Jill Biden’s new memoir, View from the East Wing, will sell well. She’s tirelessly promoting it. The interest in “what happened to Joe Biden and when” remains strong. And the appetite among Democrats – as well as many independents and some Republicans – for blaming someone, anyone, for Donald Trump’s reelection remains unslaked.
But for those of us with a particular interest in how leadership is exercised – or not – the mere fact of the book is a reminder of the power of the pillow, specifically of pillow talk, especially in the American presidency.
My use of the term “pillow talk” is to indicate an intimate relationship between husband and wife. Not every president and first lady have pillow talks, not for example, so far as we can tell, Donald and Melania Trump. Nor Richard and Pat Nixon. But they are the exceptions, not the recent rule. In the modern American presidency, most presidents are politically and personally heavily dependent on their wives. Which explains why their relationships are intimate – in different ways they are extremely close.
Presidents share with their wives the pleasures of the White House and the burdens of the office. Similarly, presidents share with their First Ladies information and ideas, duties and responsibilities, values, beliefs, and opinions. Think Gerald and Betty Ford, Jimmy and Roselynn Carter, Ronald and Nancy Reagan, George H.W. and Barbara Bush, Bill and Hillary Clinton (no eyerolling, please!), George W. and Laura Bush, and Barack and Michelle Obama.
From everything we know, Joe and Jill Biden have had, from the beginning of their marriage up to now, a relationship that was intimate. Given their shared triumphs, tribulations, and tragedies, we can even surmise that it was unusually intimate. Joe Biden was senator from the state of Delaware when he and Jill married. He stayed in the senate for about thirty years; then served eight years as vice president; and finally, four years as president. Every step of the way his wife Jill was close by, right by his side.

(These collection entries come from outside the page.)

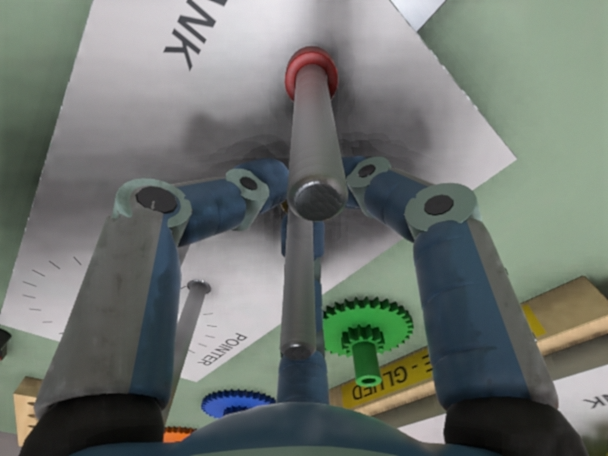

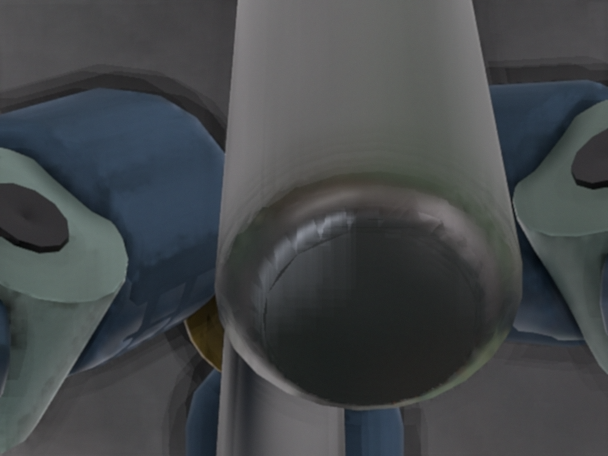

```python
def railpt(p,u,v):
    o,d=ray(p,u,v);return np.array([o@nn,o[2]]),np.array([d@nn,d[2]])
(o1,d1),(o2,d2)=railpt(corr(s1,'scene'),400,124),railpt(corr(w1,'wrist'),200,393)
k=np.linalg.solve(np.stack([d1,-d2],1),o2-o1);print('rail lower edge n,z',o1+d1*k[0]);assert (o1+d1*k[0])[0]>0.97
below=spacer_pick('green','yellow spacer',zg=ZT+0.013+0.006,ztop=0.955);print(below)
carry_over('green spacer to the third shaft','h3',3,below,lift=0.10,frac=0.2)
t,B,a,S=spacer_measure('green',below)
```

At the same time Jill Biden made a point of claiming her own identity. Specifically, as an independent woman with her own, separate and distinct, professional life. Having received an Ed.D. degree in educational leadership, she insisted on being called “Dr. Jill Biden,” which some thought pompous and others just a sign of the respect she was anyway due.

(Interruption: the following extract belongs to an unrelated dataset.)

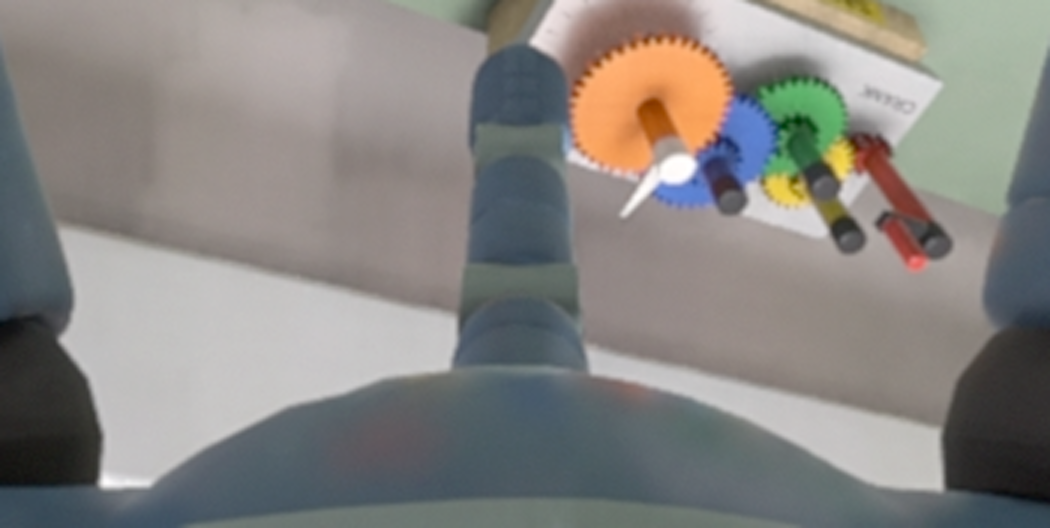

The one time in Dr. Biden’s life when, by her own account, her roles conflicted was when her husband, president of the United States, showed serious signs of serious aging. One the one hand she continued to be the independent woman who was the first First Lady to hold a paying job outside the White House. On the other hand, she continued to be the dutiful wife, consort and consigliere to the president. But, as it turned out, it was not possible for her responsibly to play both parts at the same time.
In her book, the portrait she paints of her marriage is in one all-important respect curiously, even weirdly, old-fashioned. When it came to her husband’s health, Jill Biden claims that an open and honest exchange, pillow talk, was unimaginable. It just wasn’t done. In an interview she insisted that her extreme discretion on such matters was “generational.” It was, she said, “the way we grew up.” In her book she asserted the same thing – that she never, ever, discussed her husband’s health with him. “It’s always been the nature of our relationship,” she wrote, “that we’ve maintained a veil of discretion around personal health.”
Well… each to their own. It’s not my place to question the ways of others. It is however my place to point out had Jill Biden had “the talk” with Joe Biden, the pillow talk, history might’ve turned out differently. It takes no great leap of the imagination to conjure a world in which Dr. Biden spoke with President Biden reasonably openly and honestly. In which she would draw on the power of the pillow to urge him to withdraw from, or better, not even to launch another presidential campaign. Hard to imagine a competent modern woman unable to see her husband as he was and, or, not wanting to use the power of the pillow to get him to leave the stage while there was still time.